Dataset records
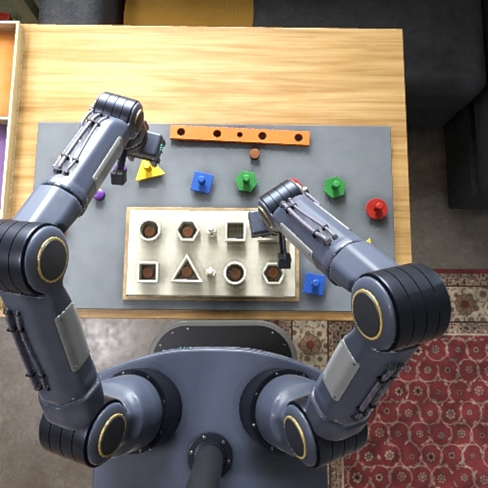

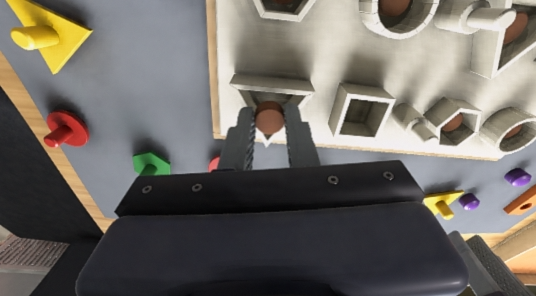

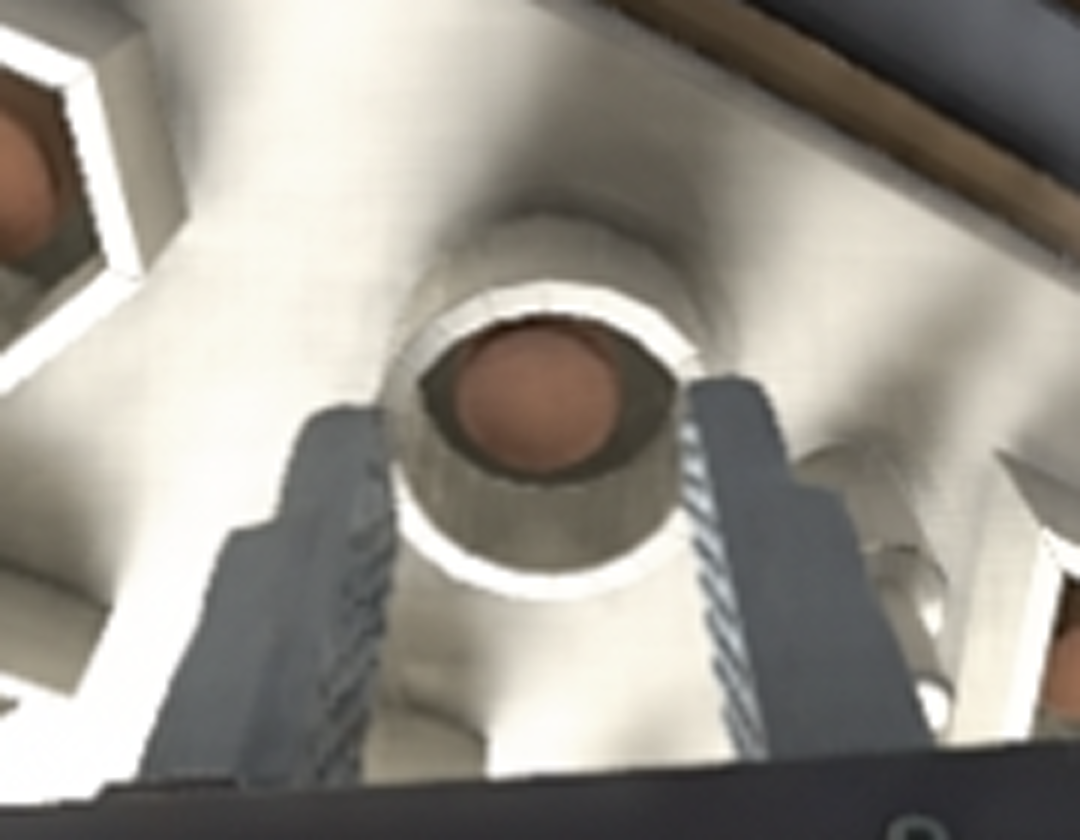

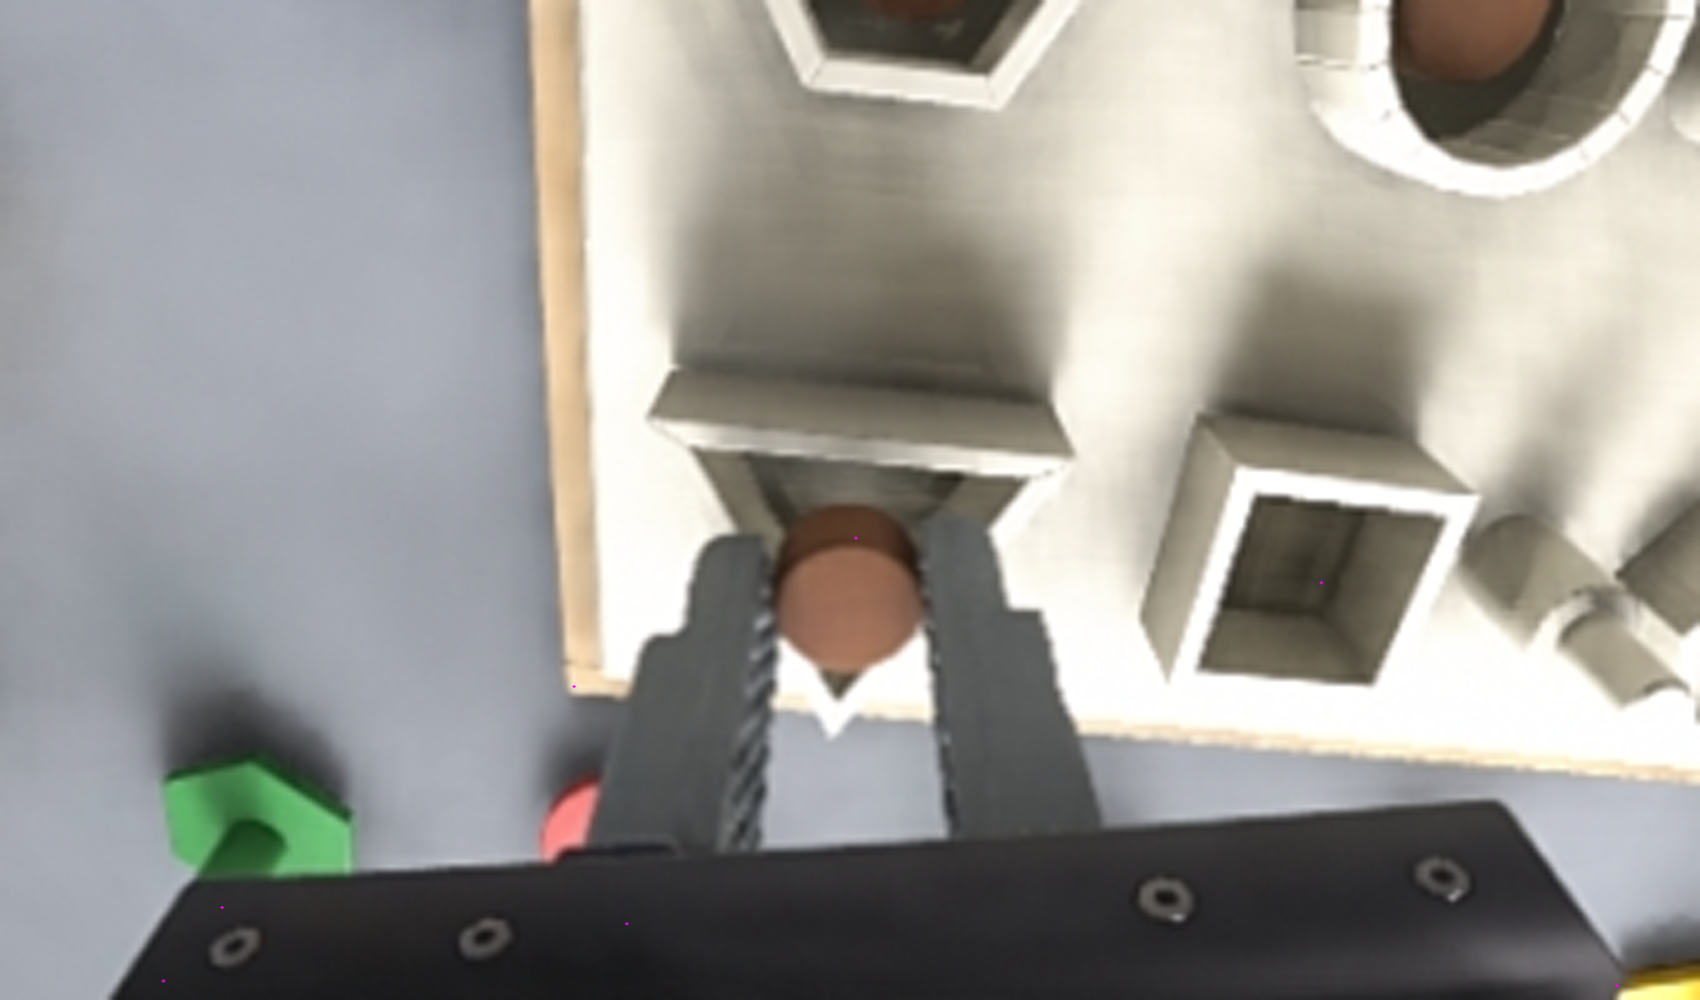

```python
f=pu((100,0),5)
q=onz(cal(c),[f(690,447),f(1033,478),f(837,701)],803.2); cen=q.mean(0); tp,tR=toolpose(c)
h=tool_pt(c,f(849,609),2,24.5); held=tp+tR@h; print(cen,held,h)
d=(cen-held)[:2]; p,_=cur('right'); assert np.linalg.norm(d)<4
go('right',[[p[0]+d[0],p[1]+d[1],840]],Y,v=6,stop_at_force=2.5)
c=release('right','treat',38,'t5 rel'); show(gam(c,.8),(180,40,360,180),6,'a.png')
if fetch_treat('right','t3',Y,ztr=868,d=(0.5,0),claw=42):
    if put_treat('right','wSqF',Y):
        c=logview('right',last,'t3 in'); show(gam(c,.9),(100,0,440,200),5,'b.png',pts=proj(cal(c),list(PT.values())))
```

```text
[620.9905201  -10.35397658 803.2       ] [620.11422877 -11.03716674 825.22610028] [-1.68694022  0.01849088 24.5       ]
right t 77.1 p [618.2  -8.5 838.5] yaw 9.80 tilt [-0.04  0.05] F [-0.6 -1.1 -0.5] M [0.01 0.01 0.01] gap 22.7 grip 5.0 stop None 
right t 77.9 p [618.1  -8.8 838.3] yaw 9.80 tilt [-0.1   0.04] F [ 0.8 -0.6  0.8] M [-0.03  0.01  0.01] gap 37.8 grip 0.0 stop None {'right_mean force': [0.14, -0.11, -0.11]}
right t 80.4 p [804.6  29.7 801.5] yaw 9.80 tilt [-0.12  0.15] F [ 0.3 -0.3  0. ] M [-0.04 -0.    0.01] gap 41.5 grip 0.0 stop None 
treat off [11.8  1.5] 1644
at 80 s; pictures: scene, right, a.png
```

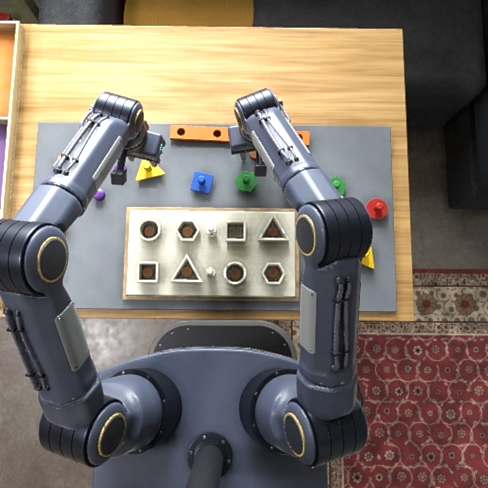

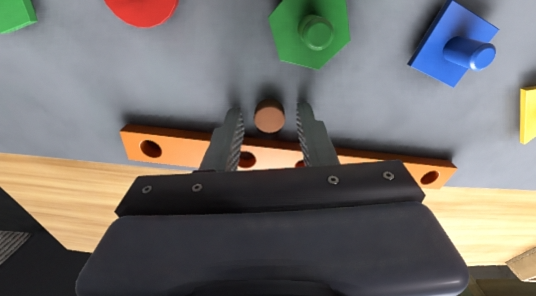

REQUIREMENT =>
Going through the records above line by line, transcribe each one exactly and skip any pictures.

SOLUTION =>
```python
f=pu((100,0),5)
q=onz(cal(c),[f(690,447),f(1033,478),f(837,701)],803.2); cen=q.mean(0); tp,tR=toolpose(c)
h=tool_pt(c,f(849,609),2,24.5); held=tp+tR@h; print(cen,held,h)
d=(cen-held)[:2]; p,_=cur('right'); assert np.linalg.norm(d)<4
go('right',[[p[0]+d[0],p[1]+d[1],840]],Y,v=6,stop_at_force=2.5)
c=release('right','treat',38,'t5 rel'); show(gam(c,.8),(180,40,360,180),6,'a.png')
if fetch_treat('right','t3',Y,ztr=868,d=(0.5,0),claw=42):
    if put_treat('right','wSqF',Y):
        c=logview('right',last,'t3 in'); show(gam(c,.9),(100,0,440,200),5,'b.png',pts=proj(cal(c),list(PT.values())))
```

```text
[620.9905201  -10.35397658 803.2       ] [620.11422877 -11.03716674 825.22610028] [-1.68694022  0.01849088 24.5       ]
right t 77.1 p [618.2  -8.5 838.5] yaw 9.80 tilt [-0.04  0.05] F [-0.6 -1.1 -0.5] M [0.01 0.01 0.01] gap 22.7 grip 5.0 stop None 
right t 77.9 p [618.1  -8.8 838.3] yaw 9.80 tilt [-0.1   0.04] F [ 0.8 -0.6  0.8] M [-0.03  0.01  0.01] gap 37.8 grip 0.0 stop None {'right_mean force': [0.14, -0.11, -0.11]}
right t 80.4 p [804.6  29.7 801.5] yaw 9.80 tilt [-0.12  0.15] F [ 0.3 -0.3  0. ] M [-0.04 -0.    0.01] gap 41.5 grip 0.0 stop None 
treat off [11.8  1.5] 1644
at 80 s; pictures: scene, right, a.png
```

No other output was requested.